OCEAN CITY — City Council members and police officials are still divided on whether off-duty cops can carry a weapon while having a drink or if they should just simply leave their guns at home.
The Police Commission meeting looked like a chess match that had reached a stalemate on Tuesday, as the two sides continued the debate about off-duty cops having drinks while carrying their guns.
Although it should be noted that the this issue is the lone section of the newly amended General Order for Police Officers that is still up for discussion, police officials argued that the section clearly states that officers are not encouraged to carry a weapon if they intend to consume alcohol.
Essentially, any debate, controversy, or discussion over the past few weeks has been based on hypothetical “what if” situations, that perhaps could be deemed unlikely to happen, but still must be written into the section to protect the agency, the town and the public.
“I understand where they are coming from, and that they should be allowed to go out and have a drink and have private lives,” said Councilman Doug Cymek, who took a zero-tolerance stance in the discussion. “I just feel like if they are off duty and they involve themselves in a situation and they have any sort of alcohol on their breath, it puts us at risk of liability, and poor perception from the public.”
The tripping point in the conversation seems to be about the limit of alcohol one would be permitted to have in their system and still be allowed to take police action. Chief Bernadette DiPino took a liberal approach by proposing that it would be allowable to have up to a .04 Blood-Alcohol Concentration (half of the legal limit and allegedly two drinks per hour) and still be allowed to take police action.
“I’m not much of a drinker, but I’ve had my life threatened before in my earlier life as an officer, and I’m the type of police officer that if a situation arises while I’m out and having a glass of wine at dinner, I’m going to take action,” said DiPino. “I think this protects the officer by saying they can intervene, and it still protects the town and the agency, which is always our concern.”
Police Commission Chairman and Councilman Lloyd Martin made it apparent that a .04 limit was more than acceptable in his opinion and leaned toward the department’s wishes.
“All I know is that a shot of NyQuil is almost as much alcohol as one drink, so if they have a cold and they get called on into the field, they aren’t going to be allowed to do their job,” said Martin. “That seems like it’s a bit much for me.”
Martin also argued that officers have gone through copious amounts of training and two beers would not cloud their judgment.
“I grew up in a house that had guns in clear view in the corner of the living room, but we were taught to respect them and not to touch them,” said Martin. “Our officers are highly trained and are expected to make good decisions that will keep the public safe.”
Mayor Rick Meehan’s attempts at compromise by offering up .02 as a limit (which is essentially one drink) toward the end of the discussion were a bit different than his tone at the beginning of the conversation, which mirrored Cymek’s zero-tolerance policy.
“I think that it should be zero drinks if a weapon is present,” said Meehan. “There’s lots of instances and things in the general order that outline ways an officer can respond to a situation without using their weapon.”

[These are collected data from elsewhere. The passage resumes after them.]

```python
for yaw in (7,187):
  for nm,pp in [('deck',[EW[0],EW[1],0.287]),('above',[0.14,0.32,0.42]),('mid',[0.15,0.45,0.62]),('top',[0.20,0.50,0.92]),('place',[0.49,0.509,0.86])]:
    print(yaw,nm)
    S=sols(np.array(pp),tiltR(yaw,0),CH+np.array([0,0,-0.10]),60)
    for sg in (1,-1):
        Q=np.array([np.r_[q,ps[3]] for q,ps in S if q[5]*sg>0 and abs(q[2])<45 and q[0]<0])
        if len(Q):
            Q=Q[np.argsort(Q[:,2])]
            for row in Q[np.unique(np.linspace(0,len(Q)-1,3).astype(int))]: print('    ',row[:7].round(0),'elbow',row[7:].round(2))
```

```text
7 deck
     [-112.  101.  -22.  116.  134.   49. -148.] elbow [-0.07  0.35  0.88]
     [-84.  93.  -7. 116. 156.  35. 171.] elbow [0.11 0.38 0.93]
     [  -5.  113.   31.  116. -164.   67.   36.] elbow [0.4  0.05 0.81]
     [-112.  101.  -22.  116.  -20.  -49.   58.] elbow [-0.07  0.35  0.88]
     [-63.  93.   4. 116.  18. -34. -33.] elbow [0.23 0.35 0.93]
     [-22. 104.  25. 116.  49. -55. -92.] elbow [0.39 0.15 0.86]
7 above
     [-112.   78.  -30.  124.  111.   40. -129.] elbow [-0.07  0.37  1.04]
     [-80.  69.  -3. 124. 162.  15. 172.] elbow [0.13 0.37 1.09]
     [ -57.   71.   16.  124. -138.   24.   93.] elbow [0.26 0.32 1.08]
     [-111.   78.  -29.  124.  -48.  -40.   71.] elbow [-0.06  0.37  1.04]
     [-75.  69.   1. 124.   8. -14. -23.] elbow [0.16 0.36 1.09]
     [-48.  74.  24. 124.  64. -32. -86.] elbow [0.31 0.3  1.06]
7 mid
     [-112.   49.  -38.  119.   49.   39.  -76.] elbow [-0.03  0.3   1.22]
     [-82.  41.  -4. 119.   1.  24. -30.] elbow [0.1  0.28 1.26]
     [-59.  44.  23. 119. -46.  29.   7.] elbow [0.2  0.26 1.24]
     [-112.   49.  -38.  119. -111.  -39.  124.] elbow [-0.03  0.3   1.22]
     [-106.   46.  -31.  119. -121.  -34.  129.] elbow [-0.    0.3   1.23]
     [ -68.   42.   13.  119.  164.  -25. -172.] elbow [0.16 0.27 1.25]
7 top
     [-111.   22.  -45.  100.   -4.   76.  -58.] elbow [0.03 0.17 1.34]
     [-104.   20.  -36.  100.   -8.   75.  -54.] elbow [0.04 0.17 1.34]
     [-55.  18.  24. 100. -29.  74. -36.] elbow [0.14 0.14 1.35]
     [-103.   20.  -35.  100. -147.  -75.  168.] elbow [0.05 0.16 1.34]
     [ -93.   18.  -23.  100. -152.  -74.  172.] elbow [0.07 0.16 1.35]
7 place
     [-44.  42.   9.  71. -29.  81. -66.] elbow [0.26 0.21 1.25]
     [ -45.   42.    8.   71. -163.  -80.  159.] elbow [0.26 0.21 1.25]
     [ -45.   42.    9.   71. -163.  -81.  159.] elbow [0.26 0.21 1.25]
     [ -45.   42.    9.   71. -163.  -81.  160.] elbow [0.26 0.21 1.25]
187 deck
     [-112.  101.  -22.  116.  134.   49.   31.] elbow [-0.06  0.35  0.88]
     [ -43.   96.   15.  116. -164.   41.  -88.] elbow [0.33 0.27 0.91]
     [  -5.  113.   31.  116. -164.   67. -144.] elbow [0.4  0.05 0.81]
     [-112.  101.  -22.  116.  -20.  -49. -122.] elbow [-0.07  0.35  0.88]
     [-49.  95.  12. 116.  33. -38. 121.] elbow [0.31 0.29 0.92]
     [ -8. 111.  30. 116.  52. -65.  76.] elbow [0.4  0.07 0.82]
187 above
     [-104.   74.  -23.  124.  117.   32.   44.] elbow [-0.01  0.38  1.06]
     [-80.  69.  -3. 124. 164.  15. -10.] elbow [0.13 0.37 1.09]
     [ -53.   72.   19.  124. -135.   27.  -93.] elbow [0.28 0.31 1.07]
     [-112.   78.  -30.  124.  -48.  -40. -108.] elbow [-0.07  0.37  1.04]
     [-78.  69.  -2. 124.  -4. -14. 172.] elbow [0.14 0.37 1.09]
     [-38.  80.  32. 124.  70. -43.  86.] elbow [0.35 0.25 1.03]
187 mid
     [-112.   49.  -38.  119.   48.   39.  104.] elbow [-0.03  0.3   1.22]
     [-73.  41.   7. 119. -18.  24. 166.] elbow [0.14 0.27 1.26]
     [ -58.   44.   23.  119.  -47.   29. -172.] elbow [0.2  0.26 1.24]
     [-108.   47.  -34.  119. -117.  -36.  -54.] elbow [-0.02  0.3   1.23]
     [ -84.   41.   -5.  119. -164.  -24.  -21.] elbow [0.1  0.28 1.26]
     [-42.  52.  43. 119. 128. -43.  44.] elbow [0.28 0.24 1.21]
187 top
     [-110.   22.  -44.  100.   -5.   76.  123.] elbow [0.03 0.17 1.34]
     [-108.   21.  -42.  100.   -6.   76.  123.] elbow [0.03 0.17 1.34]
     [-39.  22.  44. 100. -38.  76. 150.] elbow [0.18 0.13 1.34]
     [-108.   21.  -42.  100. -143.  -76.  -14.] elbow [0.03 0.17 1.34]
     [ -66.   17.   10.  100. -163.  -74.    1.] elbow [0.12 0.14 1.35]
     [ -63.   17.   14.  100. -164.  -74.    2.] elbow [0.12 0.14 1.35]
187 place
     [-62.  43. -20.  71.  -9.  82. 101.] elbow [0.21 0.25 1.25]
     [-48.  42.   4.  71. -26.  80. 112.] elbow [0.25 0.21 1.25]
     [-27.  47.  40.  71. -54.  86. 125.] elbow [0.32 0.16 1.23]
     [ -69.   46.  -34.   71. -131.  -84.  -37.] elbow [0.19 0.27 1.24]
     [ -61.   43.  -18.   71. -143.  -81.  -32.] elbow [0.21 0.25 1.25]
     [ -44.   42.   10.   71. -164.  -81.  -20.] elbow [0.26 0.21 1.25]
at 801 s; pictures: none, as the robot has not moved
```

Still, Meehan seemed to be the voice of compromise in the discussion citing that if it does in fact go to .02 as the allowable level, it would give the officer a feeling of still being able to have a drink on their own time, while still being able to essentially protect and serve the public should an unfortunate situation arise.
“If you say one drink, then that is pretty clear and simple,” said Meehan. “It’s easier to stop after one drink than it is to stop after two.”
Senior police officials conceded that the majority of this discussion had more to do with the Quick Response Teams that could get called into the field at any hour of the day or night, than it does with the large majority of the department.
“I never take my gun with me if I think that I’m going to have something to drink and if I’m at a niteclub or a restaurant I would never take it in with me, it would be locked in the car,” said Captain Victor Bunting. “My personal feeling is that if I have something to drink I’m not putting my livelihood working 35 years on the line for someone to take away from me, and from the town as well, so I just don’t think it’s worth it.”
Cymek points out, however, that other town policies, such as the rules and regulations for town employees and beach patrol members, have stricter rules than what the department is proposing.
“It’s not sitting well with the public about police officers drinking and having guns, because guns and alcohol don’t mix,” said Cymek. “Even though I let it slip publicly that I would probably be able to live with a .02, if I had to vote today, my feeling is probably leaning towards zero tolerance.”
Police officers are not supposed to drink alcohol eight hours prior to a scheduled shift, and the town’s substance abuse policy, for beach patrol workers for instance, clearly states that if an employee has a alcohol concentration of “more than .02 but less than .04 when reporting for duty, they would be required to be removed from the safety sensitive position for 24 hours.”
“How can the town’s policy be more strict for lifeguards and alcohol than it is for police officers and alcohol,” queried Cymek. “The lifeguards aren’t the ones with the guns.”